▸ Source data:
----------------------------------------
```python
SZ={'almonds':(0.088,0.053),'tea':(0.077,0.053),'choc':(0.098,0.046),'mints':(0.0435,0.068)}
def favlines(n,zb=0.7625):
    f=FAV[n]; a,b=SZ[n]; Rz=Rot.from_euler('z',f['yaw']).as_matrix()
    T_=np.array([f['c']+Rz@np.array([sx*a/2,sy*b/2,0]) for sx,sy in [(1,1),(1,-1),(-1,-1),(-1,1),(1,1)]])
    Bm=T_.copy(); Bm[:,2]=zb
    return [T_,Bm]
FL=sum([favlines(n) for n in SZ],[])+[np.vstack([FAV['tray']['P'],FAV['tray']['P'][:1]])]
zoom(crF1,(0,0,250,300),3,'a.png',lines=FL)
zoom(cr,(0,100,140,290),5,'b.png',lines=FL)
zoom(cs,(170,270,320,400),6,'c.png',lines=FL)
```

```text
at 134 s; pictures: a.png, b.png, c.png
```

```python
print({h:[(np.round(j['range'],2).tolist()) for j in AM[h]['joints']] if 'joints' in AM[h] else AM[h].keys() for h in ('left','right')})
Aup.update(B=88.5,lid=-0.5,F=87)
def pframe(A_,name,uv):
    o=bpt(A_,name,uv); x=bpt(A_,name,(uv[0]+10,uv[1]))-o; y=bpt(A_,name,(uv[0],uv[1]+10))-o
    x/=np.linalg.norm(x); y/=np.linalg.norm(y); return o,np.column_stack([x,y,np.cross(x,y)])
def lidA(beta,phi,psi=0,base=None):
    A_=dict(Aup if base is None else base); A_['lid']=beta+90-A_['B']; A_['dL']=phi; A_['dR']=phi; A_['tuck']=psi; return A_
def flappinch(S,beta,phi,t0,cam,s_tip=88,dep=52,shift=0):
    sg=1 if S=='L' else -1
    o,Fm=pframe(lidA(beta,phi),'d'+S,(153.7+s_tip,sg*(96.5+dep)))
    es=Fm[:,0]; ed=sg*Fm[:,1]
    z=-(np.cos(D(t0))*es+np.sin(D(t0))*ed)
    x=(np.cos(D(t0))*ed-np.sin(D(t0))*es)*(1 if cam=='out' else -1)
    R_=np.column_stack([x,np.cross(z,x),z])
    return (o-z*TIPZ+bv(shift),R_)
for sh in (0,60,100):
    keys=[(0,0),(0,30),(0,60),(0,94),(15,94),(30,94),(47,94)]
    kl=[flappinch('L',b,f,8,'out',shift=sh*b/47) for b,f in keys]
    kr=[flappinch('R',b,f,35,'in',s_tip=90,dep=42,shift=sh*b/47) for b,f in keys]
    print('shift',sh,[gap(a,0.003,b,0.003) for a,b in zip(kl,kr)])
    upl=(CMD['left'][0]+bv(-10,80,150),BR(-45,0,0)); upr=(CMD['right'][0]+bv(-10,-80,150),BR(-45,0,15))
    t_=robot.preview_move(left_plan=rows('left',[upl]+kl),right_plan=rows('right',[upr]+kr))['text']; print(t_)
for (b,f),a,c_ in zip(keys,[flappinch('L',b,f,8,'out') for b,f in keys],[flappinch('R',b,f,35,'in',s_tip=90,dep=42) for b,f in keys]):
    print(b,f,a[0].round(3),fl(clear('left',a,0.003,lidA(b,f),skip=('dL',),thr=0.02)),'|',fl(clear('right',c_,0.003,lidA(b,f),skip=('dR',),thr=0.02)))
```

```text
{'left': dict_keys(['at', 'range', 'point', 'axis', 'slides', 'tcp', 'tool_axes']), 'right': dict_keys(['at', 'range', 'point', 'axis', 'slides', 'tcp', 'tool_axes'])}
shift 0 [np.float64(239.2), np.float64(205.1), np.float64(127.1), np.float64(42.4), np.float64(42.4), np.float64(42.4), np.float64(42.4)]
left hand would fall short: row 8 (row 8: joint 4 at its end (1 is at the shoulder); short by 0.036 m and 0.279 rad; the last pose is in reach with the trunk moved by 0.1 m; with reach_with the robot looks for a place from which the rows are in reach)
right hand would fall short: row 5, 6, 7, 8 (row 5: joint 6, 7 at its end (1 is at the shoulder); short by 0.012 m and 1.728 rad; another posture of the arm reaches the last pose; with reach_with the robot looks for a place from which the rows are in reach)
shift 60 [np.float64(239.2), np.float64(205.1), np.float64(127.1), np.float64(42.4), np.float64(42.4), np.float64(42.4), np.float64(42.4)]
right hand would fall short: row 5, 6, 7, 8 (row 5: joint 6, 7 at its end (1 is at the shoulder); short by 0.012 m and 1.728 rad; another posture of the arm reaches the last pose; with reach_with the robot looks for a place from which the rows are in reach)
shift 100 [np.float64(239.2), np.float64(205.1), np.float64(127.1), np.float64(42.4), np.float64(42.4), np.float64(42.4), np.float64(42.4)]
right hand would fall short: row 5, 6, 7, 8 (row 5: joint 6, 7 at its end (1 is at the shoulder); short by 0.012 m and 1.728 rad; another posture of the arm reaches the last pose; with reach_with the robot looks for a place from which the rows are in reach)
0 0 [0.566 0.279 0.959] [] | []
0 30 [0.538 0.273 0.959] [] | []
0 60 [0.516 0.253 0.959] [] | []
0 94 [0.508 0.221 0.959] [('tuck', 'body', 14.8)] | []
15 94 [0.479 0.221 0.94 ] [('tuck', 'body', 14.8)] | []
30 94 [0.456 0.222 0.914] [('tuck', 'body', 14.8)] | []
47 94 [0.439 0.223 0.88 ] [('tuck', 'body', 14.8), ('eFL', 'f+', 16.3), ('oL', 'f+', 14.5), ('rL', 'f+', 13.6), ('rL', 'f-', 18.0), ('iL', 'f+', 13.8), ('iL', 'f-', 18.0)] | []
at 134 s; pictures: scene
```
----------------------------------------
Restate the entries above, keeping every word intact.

```python
SZ={'almonds':(0.088,0.053),'tea':(0.077,0.053),'choc':(0.098,0.046),'mints':(0.0435,0.068)}
def favlines(n,zb=0.7625):
    f=FAV[n]; a,b=SZ[n]; Rz=Rot.from_euler('z',f['yaw']).as_matrix()
    T_=np.array([f['c']+Rz@np.array([sx*a/2,sy*b/2,0]) for sx,sy in [(1,1),(1,-1),(-1,-1),(-1,1),(1,1)]])
    Bm=T_.copy(); Bm[:,2]=zb
    return [T_,Bm]
FL=sum([favlines(n) for n in SZ],[])+[np.vstack([FAV['tray']['P'],FAV['tray']['P'][:1]])]
zoom(crF1,(0,0,250,300),3,'a.png',lines=FL)
zoom(cr,(0,100,140,290),5,'b.png',lines=FL)
zoom(cs,(170,270,320,400),6,'c.png',lines=FL)
```

```text
at 134 s; pictures: a.png, b.png, c.png
```

```python
print({h:[(np.round(j['range'],2).tolist()) for j in AM[h]['joints']] if 'joints' in AM[h] else AM[h].keys() for h in ('left','right')})
Aup.update(B=88.5,lid=-0.5,F=87)
def pframe(A_,name,uv):
    o=bpt(A_,name,uv); x=bpt(A_,name,(uv[0]+10,uv[1]))-o; y=bpt(A_,name,(uv[0],uv[1]+10))-o
    x/=np.linalg.norm(x); y/=np.linalg.norm(y); return o,np.column_stack([x,y,np.cross(x,y)])
def lidA(beta,phi,psi=0,base=None):
    A_=dict(Aup if base is None else base); A_['lid']=beta+90-A_['B']; A_['dL']=phi; A_['dR']=phi; A_['tuck']=psi; return A_
def flappinch(S,beta,phi,t0,cam,s_tip=88,dep=52,shift=0):
    sg=1 if S=='L' else -1
    o,Fm=pframe(lidA(beta,phi),'d'+S,(153.7+s_tip,sg*(96.5+dep)))
    es=Fm[:,0]; ed=sg*Fm[:,1]
    z=-(np.cos(D(t0))*es+np.sin(D(t0))*ed)
    x=(np.cos(D(t0))*ed-np.sin(D(t0))*es)*(1 if cam=='out' else -1)
    R_=np.column_stack([x,np.cross(z,x),z])
    return (o-z*TIPZ+bv(shift),R_)
for sh in (0,60,100):
    keys=[(0,0),(0,30),(0,60),(0,94),(15,94),(30,94),(47,94)]
    kl=[flappinch('L',b,f,8,'out',shift=sh*b/47) for b,f in keys]
    kr=[flappinch('R',b,f,35,'in',s_tip=90,dep=42,shift=sh*b/47) for b,f in keys]
    print('shift',sh,[gap(a,0.003,b,0.003) for a,b in zip(kl,kr)])
    upl=(CMD['left'][0]+bv(-10,80,150),BR(-45,0,0)); upr=(CMD['right'][0]+bv(-10,-80,150),BR(-45,0,15))
    t_=robot.preview_move(left_plan=rows('left',[upl]+kl),right_plan=rows('right',[upr]+kr))['text']; print(t_)
for (b,f),a,c_ in zip(keys,[flappinch('L',b,f,8,'out') for b,f in keys],[flappinch('R',b,f,35,'in',s_tip=90,dep=42) for b,f in keys]):
    print(b,f,a[0].round(3),fl(clear('left',a,0.003,lidA(b,f),skip=('dL',),thr=0.02)),'|',fl(clear('right',c_,0.003,lidA(b,f),skip=('dR',),thr=0.02)))
```

```text
{'left': dict_keys(['at', 'range', 'point', 'axis', 'slides', 'tcp', 'tool_axes']), 'right': dict_keys(['at', 'range', 'point', 'axis', 'slides', 'tcp', 'tool_axes'])}
shift 0 [np.float64(239.2), np.float64(205.1), np.float64(127.1), np.float64(42.4), np.float64(42.4), np.float64(42.4), np.float64(42.4)]
left hand would fall short: row 8 (row 8: joint 4 at its end (1 is at the shoulder); short by 0.036 m and 0.279 rad; the last pose is in reach with the trunk moved by 0.1 m; with reach_with the robot looks for a place from which the rows are in reach)
right hand would fall short: row 5, 6, 7, 8 (row 5: joint 6, 7 at its end (1 is at the shoulder); short by 0.012 m and 1.728 rad; another posture of the arm reaches the last pose; with reach_with the robot looks for a place from which the rows are in reach)
shift 60 [np.float64(239.2), np.float64(205.1), np.float64(127.1), np.float64(42.4), np.float64(42.4), np.float64(42.4), np.float64(42.4)]
right hand would fall short: row 5, 6, 7, 8 (row 5: joint 6, 7 at its end (1 is at the shoulder); short by 0.012 m and 1.728 rad; another posture of the arm reaches the last pose; with reach_with the robot looks for a place from which the rows are in reach)
shift 100 [np.float64(239.2), np.float64(205.1), np.float64(127.1), np.float64(42.4), np.float64(42.4), np.float64(42.4), np.float64(42.4)]
right hand would fall short: row 5, 6, 7, 8 (row 5: joint 6, 7 at its end (1 is at the shoulder); short by 0.012 m and 1.728 rad; another posture of the arm reaches the last pose; with reach_with the robot looks for a place from which the rows are in reach)
0 0 [0.566 0.279 0.959] [] | []
0 30 [0.538 0.273 0.959] [] | []
0 60 [0.516 0.253 0.959] [] | []
0 94 [0.508 0.221 0.959] [('tuck', 'body', 14.8)] | []
15 94 [0.479 0.221 0.94 ] [('tuck', 'body', 14.8)] | []
30 94 [0.456 0.222 0.914] [('tuck', 'body', 14.8)] | []
47 94 [0.439 0.223 0.88 ] [('tuck', 'body', 14.8), ('eFL', 'f+', 16.3), ('oL', 'f+', 14.5), ('rL', 'f+', 13.6), ('rL', 'f-', 18.0), ('iL', 'f+', 13.8), ('iL', 'f-', 18.0)] | []
at 134 s; pictures: scene
```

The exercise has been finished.